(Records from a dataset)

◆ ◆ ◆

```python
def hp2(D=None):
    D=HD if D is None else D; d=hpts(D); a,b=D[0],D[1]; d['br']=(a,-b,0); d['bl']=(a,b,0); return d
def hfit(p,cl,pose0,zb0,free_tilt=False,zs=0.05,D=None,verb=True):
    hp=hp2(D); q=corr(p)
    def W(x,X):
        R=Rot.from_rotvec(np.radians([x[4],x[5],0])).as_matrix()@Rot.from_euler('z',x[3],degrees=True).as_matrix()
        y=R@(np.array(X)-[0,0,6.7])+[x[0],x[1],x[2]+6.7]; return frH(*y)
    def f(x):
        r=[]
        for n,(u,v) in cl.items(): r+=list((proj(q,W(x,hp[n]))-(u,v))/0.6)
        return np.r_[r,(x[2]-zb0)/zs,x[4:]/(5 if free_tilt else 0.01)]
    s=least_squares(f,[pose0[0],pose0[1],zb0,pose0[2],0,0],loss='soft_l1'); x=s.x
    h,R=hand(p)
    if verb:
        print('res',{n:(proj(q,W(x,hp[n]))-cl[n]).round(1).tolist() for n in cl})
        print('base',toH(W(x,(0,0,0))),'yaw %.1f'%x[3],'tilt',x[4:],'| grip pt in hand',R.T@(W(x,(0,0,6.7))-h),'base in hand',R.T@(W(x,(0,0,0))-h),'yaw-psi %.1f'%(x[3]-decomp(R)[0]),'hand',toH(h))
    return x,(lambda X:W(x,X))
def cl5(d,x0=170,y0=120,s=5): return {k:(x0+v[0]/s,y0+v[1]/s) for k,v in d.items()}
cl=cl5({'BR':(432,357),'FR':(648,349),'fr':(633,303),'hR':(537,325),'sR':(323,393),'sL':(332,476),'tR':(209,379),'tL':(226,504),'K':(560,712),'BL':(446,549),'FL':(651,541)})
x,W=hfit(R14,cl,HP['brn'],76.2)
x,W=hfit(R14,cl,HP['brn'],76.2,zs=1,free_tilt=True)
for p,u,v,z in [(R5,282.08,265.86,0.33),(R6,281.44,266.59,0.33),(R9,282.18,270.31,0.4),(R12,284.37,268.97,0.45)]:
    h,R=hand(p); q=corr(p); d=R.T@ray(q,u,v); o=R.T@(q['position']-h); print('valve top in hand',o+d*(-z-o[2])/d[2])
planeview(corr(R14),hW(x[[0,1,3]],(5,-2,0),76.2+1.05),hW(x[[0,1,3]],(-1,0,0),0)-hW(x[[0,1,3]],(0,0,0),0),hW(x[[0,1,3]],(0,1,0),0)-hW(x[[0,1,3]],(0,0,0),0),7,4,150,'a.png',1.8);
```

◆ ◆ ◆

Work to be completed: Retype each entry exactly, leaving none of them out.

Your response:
```python
def hp2(D=None):
    D=HD if D is None else D; d=hpts(D); a,b=D[0],D[1]; d['br']=(a,-b,0); d['bl']=(a,b,0); return d
def hfit(p,cl,pose0,zb0,free_tilt=False,zs=0.05,D=None,verb=True):
    hp=hp2(D); q=corr(p)
    def W(x,X):
        R=Rot.from_rotvec(np.radians([x[4],x[5],0])).as_matrix()@Rot.from_euler('z',x[3],degrees=True).as_matrix()
        y=R@(np.array(X)-[0,0,6.7])+[x[0],x[1],x[2]+6.7]; return frH(*y)
    def f(x):
        r=[]
        for n,(u,v) in cl.items(): r+=list((proj(q,W(x,hp[n]))-(u,v))/0.6)
        return np.r_[r,(x[2]-zb0)/zs,x[4:]/(5 if free_tilt else 0.01)]
    s=least_squares(f,[pose0[0],pose0[1],zb0,pose0[2],0,0],loss='soft_l1'); x=s.x
    h,R=hand(p)
    if verb:
        print('res',{n:(proj(q,W(x,hp[n]))-cl[n]).round(1).tolist() for n in cl})
        print('base',toH(W(x,(0,0,0))),'yaw %.1f'%x[3],'tilt',x[4:],'| grip pt in hand',R.T@(W(x,(0,0,6.7))-h),'base in hand',R.T@(W(x,(0,0,0))-h),'yaw-psi %.1f'%(x[3]-decomp(R)[0]),'hand',toH(h))
    return x,(lambda X:W(x,X))
def cl5(d,x0=170,y0=120,s=5): return {k:(x0+v[0]/s,y0+v[1]/s) for k,v in d.items()}
cl=cl5({'BR':(432,357),'FR':(648,349),'fr':(633,303),'hR':(537,325),'sR':(323,393),'sL':(332,476),'tR':(209,379),'tL':(226,504),'K':(560,712),'BL':(446,549),'FL':(651,541)})
x,W=hfit(R14,cl,HP['brn'],76.2)
x,W=hfit(R14,cl,HP['brn'],76.2,zs=1,free_tilt=True)
for p,u,v,z in [(R5,282.08,265.86,0.33),(R6,281.44,266.59,0.33),(R9,282.18,270.31,0.4),(R12,284.37,268.97,0.45)]:
    h,R=hand(p); q=corr(p); d=R.T@ray(q,u,v); o=R.T@(q['position']-h); print('valve top in hand',o+d*(-z-o[2])/d[2])
planeview(corr(R14),hW(x[[0,1,3]],(5,-2,0),76.2+1.05),hW(x[[0,1,3]],(-1,0,0),0)-hW(x[[0,1,3]],(0,0,0),0),hW(x[[0,1,3]],(0,1,0),0)-hW(x[[0,1,3]],(0,0,0),0),7,4,150,'a.png',1.8);
```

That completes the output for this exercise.